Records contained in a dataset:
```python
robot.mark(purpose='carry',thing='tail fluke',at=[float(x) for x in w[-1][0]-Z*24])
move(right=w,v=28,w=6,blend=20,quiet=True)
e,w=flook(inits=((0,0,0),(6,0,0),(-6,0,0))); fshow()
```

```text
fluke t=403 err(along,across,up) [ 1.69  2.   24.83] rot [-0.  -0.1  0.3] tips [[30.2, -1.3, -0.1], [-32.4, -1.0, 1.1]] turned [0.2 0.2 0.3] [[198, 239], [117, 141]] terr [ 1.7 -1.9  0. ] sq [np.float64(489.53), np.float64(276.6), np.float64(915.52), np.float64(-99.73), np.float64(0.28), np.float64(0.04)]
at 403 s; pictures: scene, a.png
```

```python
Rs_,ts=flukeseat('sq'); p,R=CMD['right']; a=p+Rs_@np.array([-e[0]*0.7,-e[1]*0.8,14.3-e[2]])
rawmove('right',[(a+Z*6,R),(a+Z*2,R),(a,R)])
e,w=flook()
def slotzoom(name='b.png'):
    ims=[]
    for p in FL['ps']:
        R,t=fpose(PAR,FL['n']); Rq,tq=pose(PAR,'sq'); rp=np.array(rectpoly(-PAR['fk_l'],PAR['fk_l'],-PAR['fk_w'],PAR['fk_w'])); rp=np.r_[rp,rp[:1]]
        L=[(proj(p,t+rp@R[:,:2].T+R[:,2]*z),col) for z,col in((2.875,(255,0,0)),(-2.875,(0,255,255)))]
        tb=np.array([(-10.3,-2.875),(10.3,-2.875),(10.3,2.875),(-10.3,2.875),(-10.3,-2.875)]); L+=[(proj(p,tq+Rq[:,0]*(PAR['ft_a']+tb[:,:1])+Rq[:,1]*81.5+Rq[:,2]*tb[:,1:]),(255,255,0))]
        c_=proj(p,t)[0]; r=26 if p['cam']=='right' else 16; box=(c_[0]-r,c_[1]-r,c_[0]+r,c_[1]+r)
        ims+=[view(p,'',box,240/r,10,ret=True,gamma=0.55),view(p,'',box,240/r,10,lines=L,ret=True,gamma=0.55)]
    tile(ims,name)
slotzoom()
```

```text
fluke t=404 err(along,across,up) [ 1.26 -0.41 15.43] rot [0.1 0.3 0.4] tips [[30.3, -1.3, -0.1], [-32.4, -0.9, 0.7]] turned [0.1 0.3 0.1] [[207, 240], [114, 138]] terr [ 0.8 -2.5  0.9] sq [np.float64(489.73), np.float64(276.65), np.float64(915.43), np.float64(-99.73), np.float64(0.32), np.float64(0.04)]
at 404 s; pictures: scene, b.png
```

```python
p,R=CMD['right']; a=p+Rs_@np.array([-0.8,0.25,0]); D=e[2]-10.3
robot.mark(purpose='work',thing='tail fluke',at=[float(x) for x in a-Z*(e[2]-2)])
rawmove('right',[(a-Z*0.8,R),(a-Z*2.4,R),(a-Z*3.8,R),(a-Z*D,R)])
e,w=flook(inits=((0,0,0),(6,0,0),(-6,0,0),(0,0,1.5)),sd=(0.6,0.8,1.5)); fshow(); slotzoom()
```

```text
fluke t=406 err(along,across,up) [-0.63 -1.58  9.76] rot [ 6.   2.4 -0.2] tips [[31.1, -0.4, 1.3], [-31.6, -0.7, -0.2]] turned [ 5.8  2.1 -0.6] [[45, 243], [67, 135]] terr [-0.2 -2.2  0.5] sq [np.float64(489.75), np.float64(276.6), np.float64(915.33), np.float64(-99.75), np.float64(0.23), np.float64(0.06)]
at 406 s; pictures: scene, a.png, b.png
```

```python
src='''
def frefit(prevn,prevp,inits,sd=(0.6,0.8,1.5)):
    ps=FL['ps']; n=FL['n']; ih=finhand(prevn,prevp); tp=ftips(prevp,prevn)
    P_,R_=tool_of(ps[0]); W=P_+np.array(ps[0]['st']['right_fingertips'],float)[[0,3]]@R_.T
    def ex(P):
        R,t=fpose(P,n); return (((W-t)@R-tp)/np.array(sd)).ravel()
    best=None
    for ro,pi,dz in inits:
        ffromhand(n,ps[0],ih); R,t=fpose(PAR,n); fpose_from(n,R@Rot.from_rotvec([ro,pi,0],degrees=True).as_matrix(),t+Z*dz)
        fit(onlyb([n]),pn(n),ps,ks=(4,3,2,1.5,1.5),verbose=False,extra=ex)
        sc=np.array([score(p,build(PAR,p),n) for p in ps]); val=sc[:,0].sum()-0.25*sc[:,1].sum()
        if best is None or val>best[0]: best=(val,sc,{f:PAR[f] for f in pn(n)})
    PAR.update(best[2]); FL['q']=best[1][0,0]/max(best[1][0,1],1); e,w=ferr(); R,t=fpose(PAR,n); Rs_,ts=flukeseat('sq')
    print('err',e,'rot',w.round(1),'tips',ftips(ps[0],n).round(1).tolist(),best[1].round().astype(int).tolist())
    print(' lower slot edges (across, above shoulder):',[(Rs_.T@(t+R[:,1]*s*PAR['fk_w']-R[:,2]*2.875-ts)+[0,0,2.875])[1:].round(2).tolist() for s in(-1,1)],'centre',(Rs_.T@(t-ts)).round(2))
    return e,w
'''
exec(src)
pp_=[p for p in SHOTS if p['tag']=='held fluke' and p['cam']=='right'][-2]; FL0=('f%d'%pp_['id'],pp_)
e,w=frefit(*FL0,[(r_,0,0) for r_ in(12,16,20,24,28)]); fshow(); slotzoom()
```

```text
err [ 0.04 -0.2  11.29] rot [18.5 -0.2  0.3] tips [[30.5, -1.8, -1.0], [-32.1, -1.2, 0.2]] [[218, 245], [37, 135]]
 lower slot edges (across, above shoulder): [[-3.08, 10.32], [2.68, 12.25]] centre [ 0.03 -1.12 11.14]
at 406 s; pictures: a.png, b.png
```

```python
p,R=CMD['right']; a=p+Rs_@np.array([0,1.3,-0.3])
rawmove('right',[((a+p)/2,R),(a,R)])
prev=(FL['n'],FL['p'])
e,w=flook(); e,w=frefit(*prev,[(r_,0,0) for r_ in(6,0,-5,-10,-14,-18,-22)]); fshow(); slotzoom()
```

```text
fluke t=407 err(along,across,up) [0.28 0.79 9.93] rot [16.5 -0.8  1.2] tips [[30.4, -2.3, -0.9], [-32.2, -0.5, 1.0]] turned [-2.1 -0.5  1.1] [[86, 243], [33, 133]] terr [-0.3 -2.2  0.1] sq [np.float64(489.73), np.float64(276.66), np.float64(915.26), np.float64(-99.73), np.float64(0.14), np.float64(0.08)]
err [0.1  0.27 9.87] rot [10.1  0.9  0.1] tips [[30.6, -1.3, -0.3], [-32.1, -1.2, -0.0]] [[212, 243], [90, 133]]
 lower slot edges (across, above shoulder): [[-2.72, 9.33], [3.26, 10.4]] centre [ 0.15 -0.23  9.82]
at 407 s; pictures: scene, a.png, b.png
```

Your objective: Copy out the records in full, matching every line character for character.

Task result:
```python
robot.mark(purpose='carry',thing='tail fluke',at=[float(x) for x in w[-1][0]-Z*24])
move(right=w,v=28,w=6,blend=20,quiet=True)
e,w=flook(inits=((0,0,0),(6,0,0),(-6,0,0))); fshow()
```

```text
fluke t=403 err(along,across,up) [ 1.69  2.   24.83] rot [-0.  -0.1  0.3] tips [[30.2, -1.3, -0.1], [-32.4, -1.0, 1.1]] turned [0.2 0.2 0.3] [[198, 239], [117, 141]] terr [ 1.7 -1.9  0. ] sq [np.float64(489.53), np.float64(276.6), np.float64(915.52), np.float64(-99.73), np.float64(0.28), np.float64(0.04)]
at 403 s; pictures: scene, a.png
```

```python
Rs_,ts=flukeseat('sq'); p,R=CMD['right']; a=p+Rs_@np.array([-e[0]*0.7,-e[1]*0.8,14.3-e[2]])
rawmove('right',[(a+Z*6,R),(a+Z*2,R),(a,R)])
e,w=flook()
def slotzoom(name='b.png'):
    ims=[]
    for p in FL['ps']:
        R,t=fpose(PAR,FL['n']); Rq,tq=pose(PAR,'sq'); rp=np.array(rectpoly(-PAR['fk_l'],PAR['fk_l'],-PAR['fk_w'],PAR['fk_w'])); rp=np.r_[rp,rp[:1]]
        L=[(proj(p,t+rp@R[:,:2].T+R[:,2]*z),col) for z,col in((2.875,(255,0,0)),(-2.875,(0,255,255)))]
        tb=np.array([(-10.3,-2.875),(10.3,-2.875),(10.3,2.875),(-10.3,2.875),(-10.3,-2.875)]); L+=[(proj(p,tq+Rq[:,0]*(PAR['ft_a']+tb[:,:1])+Rq[:,1]*81.5+Rq[:,2]*tb[:,1:]),(255,255,0))]
        c_=proj(p,t)[0]; r=26 if p['cam']=='right' else 16; box=(c_[0]-r,c_[1]-r,c_[0]+r,c_[1]+r)
        ims+=[view(p,'',box,240/r,10,ret=True,gamma=0.55),view(p,'',box,240/r,10,lines=L,ret=True,gamma=0.55)]
    tile(ims,name)
slotzoom()
```

```text
fluke t=404 err(along,across,up) [ 1.26 -0.41 15.43] rot [0.1 0.3 0.4] tips [[30.3, -1.3, -0.1], [-32.4, -0.9, 0.7]] turned [0.1 0.3 0.1] [[207, 240], [114, 138]] terr [ 0.8 -2.5  0.9] sq [np.float64(489.73), np.float64(276.65), np.float64(915.43), np.float64(-99.73), np.float64(0.32), np.float64(0.04)]
at 404 s; pictures: scene, b.png
```

```python
p,R=CMD['right']; a=p+Rs_@np.array([-0.8,0.25,0]); D=e[2]-10.3
robot.mark(purpose='work',thing='tail fluke',at=[float(x) for x in a-Z*(e[2]-2)])
rawmove('right',[(a-Z*0.8,R),(a-Z*2.4,R),(a-Z*3.8,R),(a-Z*D,R)])
e,w=flook(inits=((0,0,0),(6,0,0),(-6,0,0),(0,0,1.5)),sd=(0.6,0.8,1.5)); fshow(); slotzoom()
```

```text
fluke t=406 err(along,across,up) [-0.63 -1.58  9.76] rot [ 6.   2.4 -0.2] tips [[31.1, -0.4, 1.3], [-31.6, -0.7, -0.2]] turned [ 5.8  2.1 -0.6] [[45, 243], [67, 135]] terr [-0.2 -2.2  0.5] sq [np.float64(489.75), np.float64(276.6), np.float64(915.33), np.float64(-99.75), np.float64(0.23), np.float64(0.06)]
at 406 s; pictures: scene, a.png, b.png
```

```python
src='''
def frefit(prevn,prevp,inits,sd=(0.6,0.8,1.5)):
    ps=FL['ps']; n=FL['n']; ih=finhand(prevn,prevp); tp=ftips(prevp,prevn)
    P_,R_=tool_of(ps[0]); W=P_+np.array(ps[0]['st']['right_fingertips'],float)[[0,3]]@R_.T
    def ex(P):
        R,t=fpose(P,n); return (((W-t)@R-tp)/np.array(sd)).ravel()
    best=None
    for ro,pi,dz in inits:
        ffromhand(n,ps[0],ih); R,t=fpose(PAR,n); fpose_from(n,R@Rot.from_rotvec([ro,pi,0],degrees=True).as_matrix(),t+Z*dz)
        fit(onlyb([n]),pn(n),ps,ks=(4,3,2,1.5,1.5),verbose=False,extra=ex)
        sc=np.array([score(p,build(PAR,p),n) for p in ps]); val=sc[:,0].sum()-0.25*sc[:,1].sum()
        if best is None or val>best[0]: best=(val,sc,{f:PAR[f] for f in pn(n)})
    PAR.update(best[2]); FL['q']=best[1][0,0]/max(best[1][0,1],1); e,w=ferr(); R,t=fpose(PAR,n); Rs_,ts=flukeseat('sq')
    print('err',e,'rot',w.round(1),'tips',ftips(ps[0],n).round(1).tolist(),best[1].round().astype(int).tolist())
    print(' lower slot edges (across, above shoulder):',[(Rs_.T@(t+R[:,1]*s*PAR['fk_w']-R[:,2]*2.875-ts)+[0,0,2.875])[1:].round(2).tolist() for s in(-1,1)],'centre',(Rs_.T@(t-ts)).round(2))
    return e,w
'''
exec(src)
pp_=[p for p in SHOTS if p['tag']=='held fluke' and p['cam']=='right'][-2]; FL0=('f%d'%pp_['id'],pp_)
e,w=frefit(*FL0,[(r_,0,0) for r_ in(12,16,20,24,28)]); fshow(); slotzoom()
```

```text
err [ 0.04 -0.2  11.29] rot [18.5 -0.2  0.3] tips [[30.5, -1.8, -1.0], [-32.1, -1.2, 0.2]] [[218, 245], [37, 135]]
 lower slot edges (across, above shoulder): [[-3.08, 10.32], [2.68, 12.25]] centre [ 0.03 -1.12 11.14]
at 406 s; pictures: a.png, b.png
```

```python
p,R=CMD['right']; a=p+Rs_@np.array([0,1.3,-0.3])
rawmove('right',[((a+p)/2,R),(a,R)])
prev=(FL['n'],FL['p'])
e,w=flook(); e,w=frefit(*prev,[(r_,0,0) for r_ in(6,0,-5,-10,-14,-18,-22)]); fshow(); slotzoom()
```

```text
fluke t=407 err(along,across,up) [0.28 0.79 9.93] rot [16.5 -0.8  1.2] tips [[30.4, -2.3, -0.9], [-32.2, -0.5, 1.0]] turned [-2.1 -0.5  1.1] [[86, 243], [33, 133]] terr [-0.3 -2.2  0.1] sq [np.float64(489.73), np.float64(276.66), np.float64(915.26), np.float64(-99.73), np.float64(0.14), np.float64(0.08)]
err [0.1  0.27 9.87] rot [10.1  0.9  0.1] tips [[30.6, -1.3, -0.3], [-32.1, -1.2, -0.0]] [[212, 243], [90, 133]]
 lower slot edges (across, above shoulder): [[-2.72, 9.33], [3.26, 10.4]] centre [ 0.15 -0.23  9.82]
at 407 s; pictures: scene, a.png, b.png
```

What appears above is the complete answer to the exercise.